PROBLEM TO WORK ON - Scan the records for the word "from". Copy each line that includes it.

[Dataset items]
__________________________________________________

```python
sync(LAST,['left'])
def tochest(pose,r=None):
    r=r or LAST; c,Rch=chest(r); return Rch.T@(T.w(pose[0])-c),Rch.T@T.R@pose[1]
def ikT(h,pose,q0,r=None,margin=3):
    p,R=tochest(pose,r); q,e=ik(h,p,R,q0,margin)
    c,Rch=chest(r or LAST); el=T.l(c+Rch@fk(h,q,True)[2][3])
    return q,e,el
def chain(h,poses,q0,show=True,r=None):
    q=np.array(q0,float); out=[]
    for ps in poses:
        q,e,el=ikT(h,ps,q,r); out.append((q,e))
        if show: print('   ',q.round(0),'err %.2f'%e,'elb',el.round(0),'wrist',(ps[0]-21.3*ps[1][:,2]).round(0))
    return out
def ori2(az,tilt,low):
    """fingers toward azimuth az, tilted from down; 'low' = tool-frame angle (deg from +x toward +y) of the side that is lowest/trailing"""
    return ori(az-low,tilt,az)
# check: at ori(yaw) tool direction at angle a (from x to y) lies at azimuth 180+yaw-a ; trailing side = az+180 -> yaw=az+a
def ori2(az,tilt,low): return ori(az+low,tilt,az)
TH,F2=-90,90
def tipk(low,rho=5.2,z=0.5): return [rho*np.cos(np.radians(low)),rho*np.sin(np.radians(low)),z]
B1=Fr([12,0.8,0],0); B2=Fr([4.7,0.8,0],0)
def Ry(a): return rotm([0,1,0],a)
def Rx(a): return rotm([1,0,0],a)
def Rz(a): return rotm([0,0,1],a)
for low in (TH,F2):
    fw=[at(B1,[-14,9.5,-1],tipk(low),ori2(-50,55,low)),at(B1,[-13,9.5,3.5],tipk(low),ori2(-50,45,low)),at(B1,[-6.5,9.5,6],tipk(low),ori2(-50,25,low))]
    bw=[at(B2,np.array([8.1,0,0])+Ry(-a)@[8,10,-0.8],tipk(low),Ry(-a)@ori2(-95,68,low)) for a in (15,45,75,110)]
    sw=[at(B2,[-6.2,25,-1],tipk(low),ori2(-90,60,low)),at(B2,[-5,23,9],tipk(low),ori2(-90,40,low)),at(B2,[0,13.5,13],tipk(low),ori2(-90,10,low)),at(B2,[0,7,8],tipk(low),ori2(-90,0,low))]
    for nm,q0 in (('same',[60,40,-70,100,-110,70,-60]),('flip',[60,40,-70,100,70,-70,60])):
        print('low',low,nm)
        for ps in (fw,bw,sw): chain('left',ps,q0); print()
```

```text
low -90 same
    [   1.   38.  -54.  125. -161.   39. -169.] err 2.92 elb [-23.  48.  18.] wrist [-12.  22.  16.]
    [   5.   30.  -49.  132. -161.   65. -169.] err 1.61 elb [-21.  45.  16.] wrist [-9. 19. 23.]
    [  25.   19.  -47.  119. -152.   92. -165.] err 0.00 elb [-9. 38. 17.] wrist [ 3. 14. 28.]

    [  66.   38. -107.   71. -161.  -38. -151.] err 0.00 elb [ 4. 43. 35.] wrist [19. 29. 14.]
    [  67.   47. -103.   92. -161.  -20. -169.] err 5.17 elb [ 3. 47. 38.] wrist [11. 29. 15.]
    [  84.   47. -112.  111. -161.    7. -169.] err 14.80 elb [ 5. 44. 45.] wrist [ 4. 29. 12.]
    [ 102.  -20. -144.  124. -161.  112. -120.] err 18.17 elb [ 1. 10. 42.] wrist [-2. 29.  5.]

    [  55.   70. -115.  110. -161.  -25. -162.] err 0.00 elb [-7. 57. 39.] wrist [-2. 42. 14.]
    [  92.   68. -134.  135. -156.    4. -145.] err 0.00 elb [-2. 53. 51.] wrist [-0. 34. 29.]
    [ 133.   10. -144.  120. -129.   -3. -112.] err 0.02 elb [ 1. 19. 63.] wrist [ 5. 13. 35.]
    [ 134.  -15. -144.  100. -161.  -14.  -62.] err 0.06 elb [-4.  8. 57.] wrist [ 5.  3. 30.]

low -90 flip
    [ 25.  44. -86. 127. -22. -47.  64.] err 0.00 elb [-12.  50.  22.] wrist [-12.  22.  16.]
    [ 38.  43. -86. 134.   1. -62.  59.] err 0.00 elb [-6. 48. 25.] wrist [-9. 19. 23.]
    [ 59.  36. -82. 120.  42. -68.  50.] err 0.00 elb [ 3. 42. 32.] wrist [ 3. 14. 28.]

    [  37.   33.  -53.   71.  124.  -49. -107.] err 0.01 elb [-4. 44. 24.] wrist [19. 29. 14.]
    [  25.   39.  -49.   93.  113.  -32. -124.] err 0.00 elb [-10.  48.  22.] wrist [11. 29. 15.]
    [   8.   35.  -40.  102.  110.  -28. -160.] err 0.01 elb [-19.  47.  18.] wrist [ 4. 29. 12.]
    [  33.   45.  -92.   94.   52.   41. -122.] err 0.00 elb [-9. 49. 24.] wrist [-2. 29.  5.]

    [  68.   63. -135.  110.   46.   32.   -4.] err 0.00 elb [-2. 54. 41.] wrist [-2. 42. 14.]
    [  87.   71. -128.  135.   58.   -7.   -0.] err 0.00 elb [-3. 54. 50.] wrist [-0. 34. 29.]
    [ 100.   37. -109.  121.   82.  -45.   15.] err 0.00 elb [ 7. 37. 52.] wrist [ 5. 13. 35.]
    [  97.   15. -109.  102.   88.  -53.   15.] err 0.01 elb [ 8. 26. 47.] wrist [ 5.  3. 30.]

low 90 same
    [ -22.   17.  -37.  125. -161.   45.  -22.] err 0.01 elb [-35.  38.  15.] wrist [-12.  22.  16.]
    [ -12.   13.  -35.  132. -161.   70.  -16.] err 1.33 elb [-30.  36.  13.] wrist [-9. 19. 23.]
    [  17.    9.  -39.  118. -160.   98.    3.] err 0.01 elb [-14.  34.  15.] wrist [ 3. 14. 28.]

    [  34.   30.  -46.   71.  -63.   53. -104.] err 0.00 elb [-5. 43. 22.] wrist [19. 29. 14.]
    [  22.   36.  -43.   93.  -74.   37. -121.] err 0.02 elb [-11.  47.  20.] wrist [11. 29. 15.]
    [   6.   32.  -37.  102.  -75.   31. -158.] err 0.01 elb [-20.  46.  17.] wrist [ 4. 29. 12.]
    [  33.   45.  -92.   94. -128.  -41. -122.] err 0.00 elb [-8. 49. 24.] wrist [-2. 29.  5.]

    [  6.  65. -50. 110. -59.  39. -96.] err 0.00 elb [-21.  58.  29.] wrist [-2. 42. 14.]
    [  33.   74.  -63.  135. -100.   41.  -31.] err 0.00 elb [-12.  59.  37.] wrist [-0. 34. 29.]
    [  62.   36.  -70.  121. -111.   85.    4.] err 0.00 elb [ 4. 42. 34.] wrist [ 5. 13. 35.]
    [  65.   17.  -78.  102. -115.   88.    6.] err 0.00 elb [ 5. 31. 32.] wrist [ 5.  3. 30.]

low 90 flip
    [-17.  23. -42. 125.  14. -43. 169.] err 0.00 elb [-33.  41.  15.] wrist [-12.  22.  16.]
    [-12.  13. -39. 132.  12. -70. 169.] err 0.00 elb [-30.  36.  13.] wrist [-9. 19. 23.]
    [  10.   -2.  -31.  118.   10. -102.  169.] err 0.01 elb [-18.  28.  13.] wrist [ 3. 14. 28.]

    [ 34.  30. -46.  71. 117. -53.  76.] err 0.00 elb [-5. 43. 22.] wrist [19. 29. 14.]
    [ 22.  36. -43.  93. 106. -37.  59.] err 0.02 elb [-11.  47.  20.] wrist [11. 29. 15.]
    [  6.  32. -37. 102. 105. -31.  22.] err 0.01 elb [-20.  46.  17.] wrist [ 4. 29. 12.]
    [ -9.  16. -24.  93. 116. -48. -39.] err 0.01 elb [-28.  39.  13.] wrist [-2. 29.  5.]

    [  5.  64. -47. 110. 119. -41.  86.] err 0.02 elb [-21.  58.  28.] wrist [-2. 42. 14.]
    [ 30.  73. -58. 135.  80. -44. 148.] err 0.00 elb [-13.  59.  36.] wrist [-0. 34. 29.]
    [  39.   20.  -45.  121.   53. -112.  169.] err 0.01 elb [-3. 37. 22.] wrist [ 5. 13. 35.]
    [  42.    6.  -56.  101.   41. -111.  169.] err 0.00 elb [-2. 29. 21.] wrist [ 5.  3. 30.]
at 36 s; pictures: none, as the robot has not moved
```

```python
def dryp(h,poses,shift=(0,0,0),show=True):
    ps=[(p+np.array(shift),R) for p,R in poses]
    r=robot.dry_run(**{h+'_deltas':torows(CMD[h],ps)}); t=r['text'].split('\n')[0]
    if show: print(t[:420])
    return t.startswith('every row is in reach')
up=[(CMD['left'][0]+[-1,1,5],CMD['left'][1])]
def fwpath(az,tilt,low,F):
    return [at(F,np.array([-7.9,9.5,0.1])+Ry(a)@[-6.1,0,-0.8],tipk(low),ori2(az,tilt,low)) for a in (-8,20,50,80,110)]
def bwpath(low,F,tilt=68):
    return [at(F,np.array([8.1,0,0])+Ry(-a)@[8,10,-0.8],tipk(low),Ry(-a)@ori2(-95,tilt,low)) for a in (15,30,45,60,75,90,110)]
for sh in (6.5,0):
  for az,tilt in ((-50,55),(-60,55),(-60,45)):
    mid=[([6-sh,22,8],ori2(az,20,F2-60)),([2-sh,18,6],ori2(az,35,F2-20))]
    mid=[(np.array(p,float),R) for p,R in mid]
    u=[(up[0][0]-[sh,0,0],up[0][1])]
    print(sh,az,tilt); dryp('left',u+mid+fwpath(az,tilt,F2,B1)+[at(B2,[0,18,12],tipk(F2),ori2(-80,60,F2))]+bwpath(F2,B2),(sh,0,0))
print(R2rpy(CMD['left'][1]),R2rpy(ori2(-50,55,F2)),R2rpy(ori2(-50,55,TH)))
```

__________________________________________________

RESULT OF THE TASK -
    """fingers toward azimuth az, tilted from down; 'low' = tool-frame angle (deg from +x toward +y) of the side that is lowest/trailing"""
# check: at ori(yaw) tool direction at angle a (from x to y) lies at azimuth 180+yaw-a ; trailing side = az+180 -> yaw=az+a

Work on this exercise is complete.